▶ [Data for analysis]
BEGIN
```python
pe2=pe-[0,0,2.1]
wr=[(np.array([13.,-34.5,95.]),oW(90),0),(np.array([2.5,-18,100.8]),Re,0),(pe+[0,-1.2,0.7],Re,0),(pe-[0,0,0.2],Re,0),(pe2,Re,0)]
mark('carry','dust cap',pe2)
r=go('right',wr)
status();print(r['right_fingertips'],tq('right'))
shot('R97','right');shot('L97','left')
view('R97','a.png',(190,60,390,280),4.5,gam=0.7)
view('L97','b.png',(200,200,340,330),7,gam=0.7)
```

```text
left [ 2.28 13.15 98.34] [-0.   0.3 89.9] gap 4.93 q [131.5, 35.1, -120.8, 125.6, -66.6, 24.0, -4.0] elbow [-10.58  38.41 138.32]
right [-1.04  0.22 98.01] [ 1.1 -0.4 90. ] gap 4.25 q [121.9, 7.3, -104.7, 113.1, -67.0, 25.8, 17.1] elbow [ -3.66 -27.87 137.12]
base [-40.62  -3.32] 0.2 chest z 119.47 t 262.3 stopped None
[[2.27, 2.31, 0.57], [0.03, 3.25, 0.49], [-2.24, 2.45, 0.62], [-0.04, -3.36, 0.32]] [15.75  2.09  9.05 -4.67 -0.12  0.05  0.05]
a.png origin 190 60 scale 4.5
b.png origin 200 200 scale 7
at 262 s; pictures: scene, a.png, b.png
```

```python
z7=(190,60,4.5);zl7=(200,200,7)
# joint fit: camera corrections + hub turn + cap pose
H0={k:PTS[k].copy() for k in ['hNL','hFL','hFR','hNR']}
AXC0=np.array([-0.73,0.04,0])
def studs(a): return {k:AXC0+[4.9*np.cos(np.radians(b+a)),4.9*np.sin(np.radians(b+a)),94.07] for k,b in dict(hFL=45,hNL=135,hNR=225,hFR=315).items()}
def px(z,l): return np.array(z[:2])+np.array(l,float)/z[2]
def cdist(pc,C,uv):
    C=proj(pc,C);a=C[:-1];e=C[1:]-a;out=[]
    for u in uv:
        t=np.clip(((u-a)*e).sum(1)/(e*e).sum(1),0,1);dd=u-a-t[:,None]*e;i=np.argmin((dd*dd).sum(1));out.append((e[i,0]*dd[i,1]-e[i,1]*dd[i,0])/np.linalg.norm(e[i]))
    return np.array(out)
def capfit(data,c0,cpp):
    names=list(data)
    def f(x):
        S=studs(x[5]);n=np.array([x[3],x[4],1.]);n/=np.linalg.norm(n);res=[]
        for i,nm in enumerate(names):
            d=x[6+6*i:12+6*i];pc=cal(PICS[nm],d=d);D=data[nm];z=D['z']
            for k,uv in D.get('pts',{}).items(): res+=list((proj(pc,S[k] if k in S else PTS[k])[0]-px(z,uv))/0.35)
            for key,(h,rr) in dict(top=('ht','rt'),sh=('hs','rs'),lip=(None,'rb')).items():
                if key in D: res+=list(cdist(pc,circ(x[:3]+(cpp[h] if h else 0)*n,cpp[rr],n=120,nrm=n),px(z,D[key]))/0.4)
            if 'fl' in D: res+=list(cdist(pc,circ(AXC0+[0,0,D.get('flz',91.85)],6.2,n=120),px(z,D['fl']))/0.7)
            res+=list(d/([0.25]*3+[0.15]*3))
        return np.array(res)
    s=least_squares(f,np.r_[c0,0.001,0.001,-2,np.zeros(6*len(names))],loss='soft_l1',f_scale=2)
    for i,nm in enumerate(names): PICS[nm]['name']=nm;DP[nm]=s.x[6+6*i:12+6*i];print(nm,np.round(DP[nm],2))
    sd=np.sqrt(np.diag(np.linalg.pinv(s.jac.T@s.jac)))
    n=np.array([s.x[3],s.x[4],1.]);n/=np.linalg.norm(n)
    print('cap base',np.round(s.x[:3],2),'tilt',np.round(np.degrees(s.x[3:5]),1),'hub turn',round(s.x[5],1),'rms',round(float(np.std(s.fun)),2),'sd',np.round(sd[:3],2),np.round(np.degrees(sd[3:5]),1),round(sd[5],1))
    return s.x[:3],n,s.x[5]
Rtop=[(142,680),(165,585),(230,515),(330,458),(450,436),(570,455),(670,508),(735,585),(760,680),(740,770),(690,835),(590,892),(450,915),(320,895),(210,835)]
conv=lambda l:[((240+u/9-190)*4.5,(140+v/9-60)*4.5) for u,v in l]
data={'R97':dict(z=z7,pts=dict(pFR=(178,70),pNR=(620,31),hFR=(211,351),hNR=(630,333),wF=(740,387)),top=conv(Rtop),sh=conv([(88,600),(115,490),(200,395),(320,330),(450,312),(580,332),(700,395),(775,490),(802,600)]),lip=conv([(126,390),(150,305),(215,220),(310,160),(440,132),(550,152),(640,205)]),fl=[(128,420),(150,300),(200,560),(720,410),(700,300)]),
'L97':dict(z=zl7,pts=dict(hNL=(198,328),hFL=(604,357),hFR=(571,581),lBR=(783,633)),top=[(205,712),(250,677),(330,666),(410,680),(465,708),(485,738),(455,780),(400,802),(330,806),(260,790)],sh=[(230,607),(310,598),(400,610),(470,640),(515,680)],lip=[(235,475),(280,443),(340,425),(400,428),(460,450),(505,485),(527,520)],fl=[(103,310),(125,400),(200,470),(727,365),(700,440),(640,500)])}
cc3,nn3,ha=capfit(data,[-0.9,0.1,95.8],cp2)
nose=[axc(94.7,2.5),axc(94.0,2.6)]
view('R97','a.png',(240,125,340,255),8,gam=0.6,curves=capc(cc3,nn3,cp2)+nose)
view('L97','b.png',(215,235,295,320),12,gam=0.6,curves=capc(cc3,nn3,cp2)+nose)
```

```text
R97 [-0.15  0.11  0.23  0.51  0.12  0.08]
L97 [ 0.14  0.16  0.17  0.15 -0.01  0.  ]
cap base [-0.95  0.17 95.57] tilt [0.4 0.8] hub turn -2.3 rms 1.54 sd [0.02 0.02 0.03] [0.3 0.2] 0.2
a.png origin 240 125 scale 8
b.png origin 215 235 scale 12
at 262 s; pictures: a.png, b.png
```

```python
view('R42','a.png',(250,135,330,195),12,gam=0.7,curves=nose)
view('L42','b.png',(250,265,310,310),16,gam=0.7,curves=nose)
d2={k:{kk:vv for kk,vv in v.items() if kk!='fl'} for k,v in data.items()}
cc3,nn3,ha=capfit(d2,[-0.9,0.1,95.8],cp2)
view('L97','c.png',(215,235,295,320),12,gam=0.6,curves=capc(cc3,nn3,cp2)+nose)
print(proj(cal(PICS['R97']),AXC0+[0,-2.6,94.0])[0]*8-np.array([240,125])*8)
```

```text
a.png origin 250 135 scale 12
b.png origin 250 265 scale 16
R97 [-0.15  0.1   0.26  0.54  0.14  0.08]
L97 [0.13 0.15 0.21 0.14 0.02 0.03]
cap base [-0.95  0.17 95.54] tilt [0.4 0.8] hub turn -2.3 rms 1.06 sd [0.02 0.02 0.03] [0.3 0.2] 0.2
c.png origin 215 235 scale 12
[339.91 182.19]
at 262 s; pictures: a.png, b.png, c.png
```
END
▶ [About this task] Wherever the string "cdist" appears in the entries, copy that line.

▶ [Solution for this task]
def cdist(pc,C,uv):
                if key in D: res+=list(cdist(pc,circ(x[:3]+(cpp[h] if h else 0)*n,cpp[rr],n=120,nrm=n),px(z,D[key]))/0.4)
            if 'fl' in D: res+=list(cdist(pc,circ(AXC0+[0,0,D.get('flz',91.85)],6.2,n=120),px(z,D['fl']))/0.7)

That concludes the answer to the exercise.